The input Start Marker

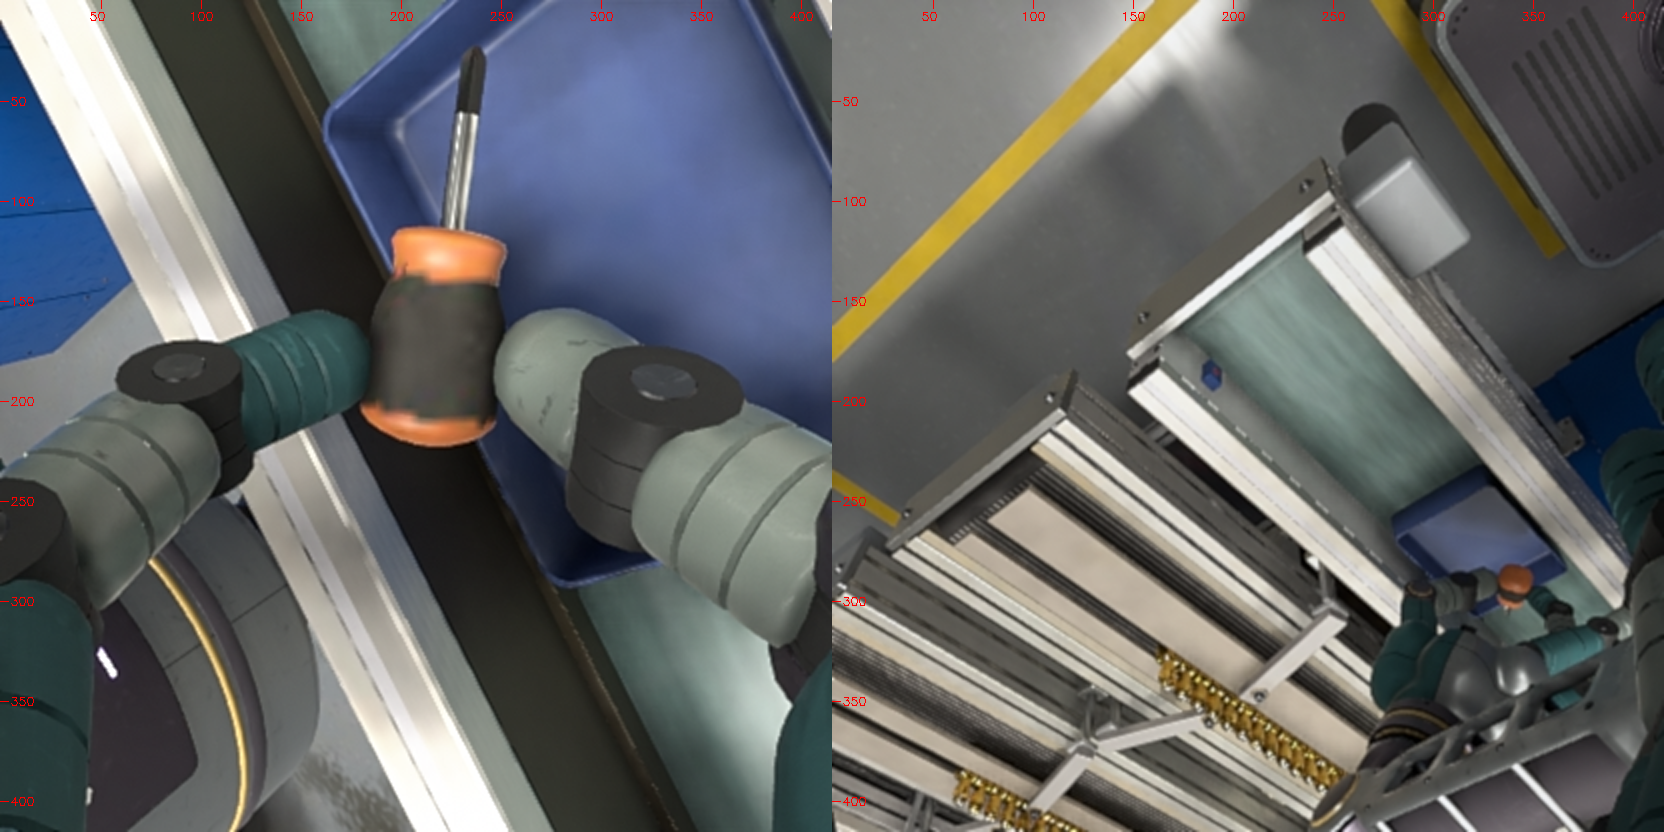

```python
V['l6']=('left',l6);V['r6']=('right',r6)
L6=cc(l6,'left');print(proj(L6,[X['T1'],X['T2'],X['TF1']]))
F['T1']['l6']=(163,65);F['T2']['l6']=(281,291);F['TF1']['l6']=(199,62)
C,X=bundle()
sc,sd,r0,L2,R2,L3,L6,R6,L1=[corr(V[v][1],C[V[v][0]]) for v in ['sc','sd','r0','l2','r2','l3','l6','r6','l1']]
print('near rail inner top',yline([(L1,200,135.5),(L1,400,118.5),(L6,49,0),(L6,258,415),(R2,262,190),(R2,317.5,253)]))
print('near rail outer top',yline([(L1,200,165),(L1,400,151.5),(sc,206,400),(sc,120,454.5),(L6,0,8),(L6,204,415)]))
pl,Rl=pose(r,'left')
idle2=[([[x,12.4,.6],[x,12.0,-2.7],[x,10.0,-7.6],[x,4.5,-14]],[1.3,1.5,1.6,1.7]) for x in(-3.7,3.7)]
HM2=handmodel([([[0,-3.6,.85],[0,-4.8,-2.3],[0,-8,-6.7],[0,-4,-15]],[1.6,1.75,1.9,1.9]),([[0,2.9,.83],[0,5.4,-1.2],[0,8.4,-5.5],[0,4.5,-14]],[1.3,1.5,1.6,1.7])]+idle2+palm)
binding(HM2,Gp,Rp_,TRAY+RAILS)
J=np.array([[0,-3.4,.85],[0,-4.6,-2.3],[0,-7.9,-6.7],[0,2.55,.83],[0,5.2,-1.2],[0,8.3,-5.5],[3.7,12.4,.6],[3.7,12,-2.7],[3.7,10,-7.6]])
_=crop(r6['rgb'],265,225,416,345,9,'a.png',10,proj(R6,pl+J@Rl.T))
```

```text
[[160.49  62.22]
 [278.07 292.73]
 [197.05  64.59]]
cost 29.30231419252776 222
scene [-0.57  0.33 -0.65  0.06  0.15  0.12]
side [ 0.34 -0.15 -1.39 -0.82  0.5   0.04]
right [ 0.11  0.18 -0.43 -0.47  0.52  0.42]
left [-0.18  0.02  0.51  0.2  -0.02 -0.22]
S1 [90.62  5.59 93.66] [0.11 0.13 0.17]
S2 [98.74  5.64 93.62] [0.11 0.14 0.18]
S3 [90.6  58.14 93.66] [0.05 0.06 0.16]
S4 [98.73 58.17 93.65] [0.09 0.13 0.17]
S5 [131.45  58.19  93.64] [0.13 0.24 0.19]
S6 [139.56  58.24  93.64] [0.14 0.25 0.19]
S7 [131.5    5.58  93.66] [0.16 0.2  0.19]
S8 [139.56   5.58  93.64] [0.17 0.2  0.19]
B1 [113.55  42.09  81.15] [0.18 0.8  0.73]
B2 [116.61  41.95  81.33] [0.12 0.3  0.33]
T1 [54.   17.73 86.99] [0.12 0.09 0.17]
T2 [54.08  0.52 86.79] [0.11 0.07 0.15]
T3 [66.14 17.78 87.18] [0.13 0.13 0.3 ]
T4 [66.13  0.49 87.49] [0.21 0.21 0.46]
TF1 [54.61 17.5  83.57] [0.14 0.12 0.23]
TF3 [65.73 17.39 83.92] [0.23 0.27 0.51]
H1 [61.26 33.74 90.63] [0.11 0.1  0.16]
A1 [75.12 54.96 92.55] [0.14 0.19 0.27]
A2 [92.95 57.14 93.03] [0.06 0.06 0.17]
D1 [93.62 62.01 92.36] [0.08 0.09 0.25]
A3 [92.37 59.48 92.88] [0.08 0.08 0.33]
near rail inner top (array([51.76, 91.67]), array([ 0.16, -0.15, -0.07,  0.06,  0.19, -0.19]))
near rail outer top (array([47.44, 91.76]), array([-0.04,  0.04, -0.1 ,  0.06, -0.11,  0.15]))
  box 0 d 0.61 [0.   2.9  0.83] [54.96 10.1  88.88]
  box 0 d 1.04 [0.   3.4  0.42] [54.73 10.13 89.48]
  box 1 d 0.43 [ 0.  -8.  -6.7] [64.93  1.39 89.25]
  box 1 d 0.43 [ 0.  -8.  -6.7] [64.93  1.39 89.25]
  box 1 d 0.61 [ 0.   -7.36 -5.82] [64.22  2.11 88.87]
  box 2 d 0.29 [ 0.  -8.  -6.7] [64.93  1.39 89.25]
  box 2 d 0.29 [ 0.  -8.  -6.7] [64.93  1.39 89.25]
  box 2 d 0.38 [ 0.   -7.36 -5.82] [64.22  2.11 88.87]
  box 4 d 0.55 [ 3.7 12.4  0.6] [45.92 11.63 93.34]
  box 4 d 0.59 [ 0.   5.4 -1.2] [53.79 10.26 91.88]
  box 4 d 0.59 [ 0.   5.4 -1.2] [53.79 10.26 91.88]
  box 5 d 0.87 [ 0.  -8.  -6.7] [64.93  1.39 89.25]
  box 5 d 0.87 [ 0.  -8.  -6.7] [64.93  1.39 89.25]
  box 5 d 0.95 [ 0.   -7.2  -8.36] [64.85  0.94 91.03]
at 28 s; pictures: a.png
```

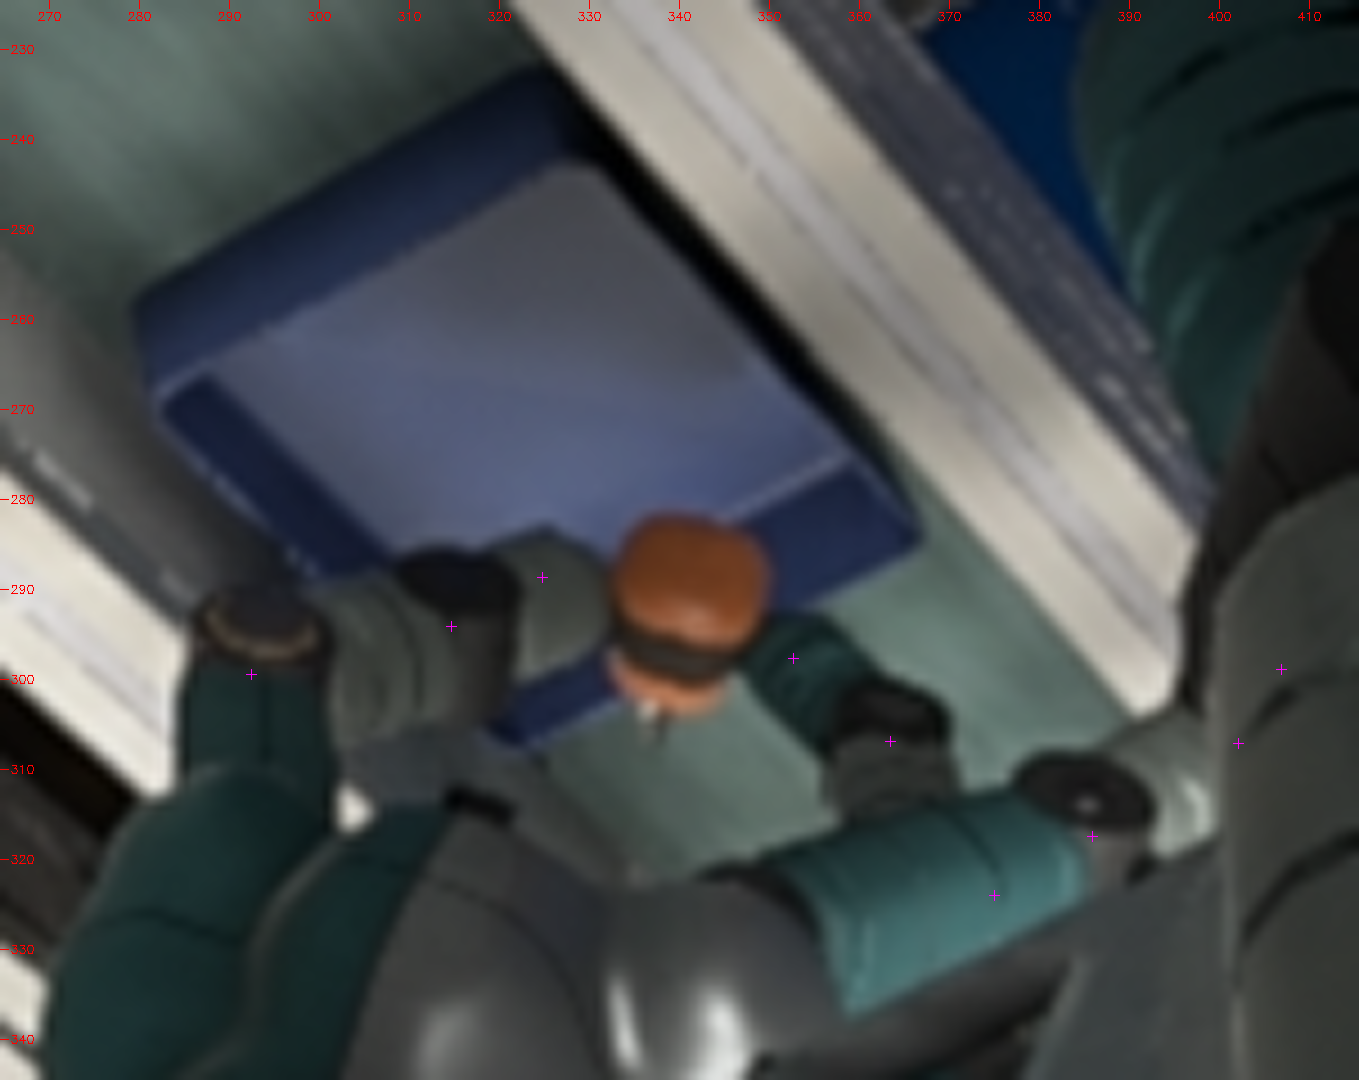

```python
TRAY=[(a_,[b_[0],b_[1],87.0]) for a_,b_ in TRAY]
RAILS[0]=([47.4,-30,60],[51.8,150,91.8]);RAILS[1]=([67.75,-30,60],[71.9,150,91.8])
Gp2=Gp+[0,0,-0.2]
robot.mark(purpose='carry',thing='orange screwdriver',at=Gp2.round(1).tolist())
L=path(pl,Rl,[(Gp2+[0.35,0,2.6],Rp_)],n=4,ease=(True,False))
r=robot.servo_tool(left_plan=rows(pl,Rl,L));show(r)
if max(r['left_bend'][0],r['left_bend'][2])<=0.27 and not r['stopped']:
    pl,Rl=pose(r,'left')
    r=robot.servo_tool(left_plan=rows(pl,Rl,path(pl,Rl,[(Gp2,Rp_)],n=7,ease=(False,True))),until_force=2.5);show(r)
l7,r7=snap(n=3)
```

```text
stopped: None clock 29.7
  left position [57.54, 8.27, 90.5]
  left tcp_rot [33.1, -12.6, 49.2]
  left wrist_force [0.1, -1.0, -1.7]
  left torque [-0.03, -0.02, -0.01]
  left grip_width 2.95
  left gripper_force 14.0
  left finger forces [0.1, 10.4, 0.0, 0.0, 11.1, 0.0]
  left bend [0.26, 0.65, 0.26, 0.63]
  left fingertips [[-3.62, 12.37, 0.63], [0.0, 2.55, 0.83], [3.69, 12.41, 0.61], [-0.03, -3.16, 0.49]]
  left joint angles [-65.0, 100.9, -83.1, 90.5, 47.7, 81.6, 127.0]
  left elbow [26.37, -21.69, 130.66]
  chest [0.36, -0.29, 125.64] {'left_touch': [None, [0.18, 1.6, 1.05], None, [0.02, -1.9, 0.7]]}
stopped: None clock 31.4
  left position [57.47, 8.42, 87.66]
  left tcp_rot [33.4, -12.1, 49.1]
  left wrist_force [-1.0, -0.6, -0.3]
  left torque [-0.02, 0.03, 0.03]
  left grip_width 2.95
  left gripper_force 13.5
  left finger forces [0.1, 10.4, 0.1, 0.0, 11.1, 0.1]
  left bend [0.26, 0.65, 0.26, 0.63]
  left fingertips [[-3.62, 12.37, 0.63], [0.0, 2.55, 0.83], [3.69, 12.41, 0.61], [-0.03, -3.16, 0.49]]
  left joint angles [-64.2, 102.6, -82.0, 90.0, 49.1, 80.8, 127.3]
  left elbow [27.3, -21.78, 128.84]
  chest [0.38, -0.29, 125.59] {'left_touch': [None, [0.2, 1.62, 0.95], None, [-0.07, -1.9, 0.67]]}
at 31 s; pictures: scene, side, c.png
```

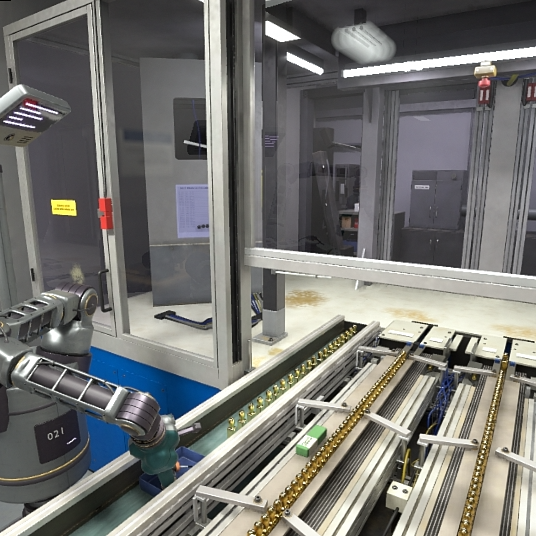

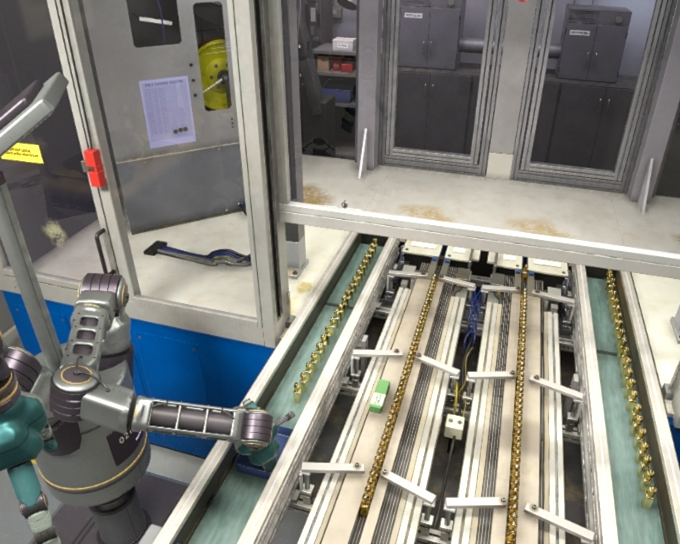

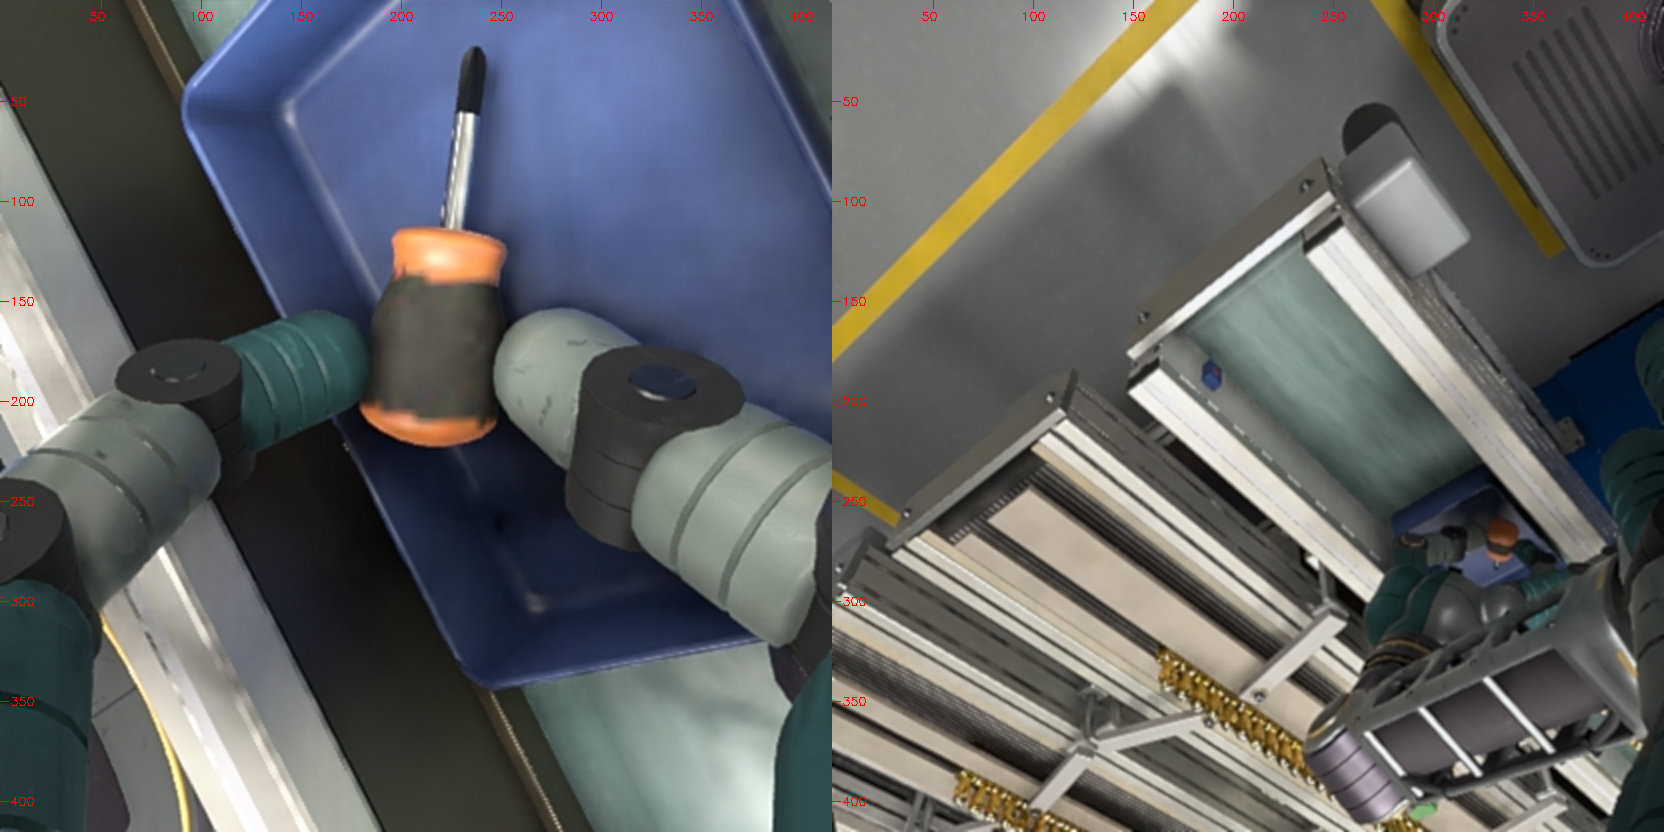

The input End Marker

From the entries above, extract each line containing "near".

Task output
print('near rail inner top',yline([(L1,200,135.5),(L1,400,118.5),(L6,49,0),(L6,258,415),(R2,262,190),(R2,317.5,253)]))
print('near rail outer top',yline([(L1,200,165),(L1,400,151.5),(sc,206,400),(sc,120,454.5),(L6,0,8),(L6,204,415)]))
near rail inner top (array([51.76, 91.67]), array([ 0.16, -0.15, -0.07,  0.06,  0.19, -0.19]))
near rail outer top (array([47.44, 91.76]), array([-0.04,  0.04, -0.1 ,  0.06, -0.11,  0.15]))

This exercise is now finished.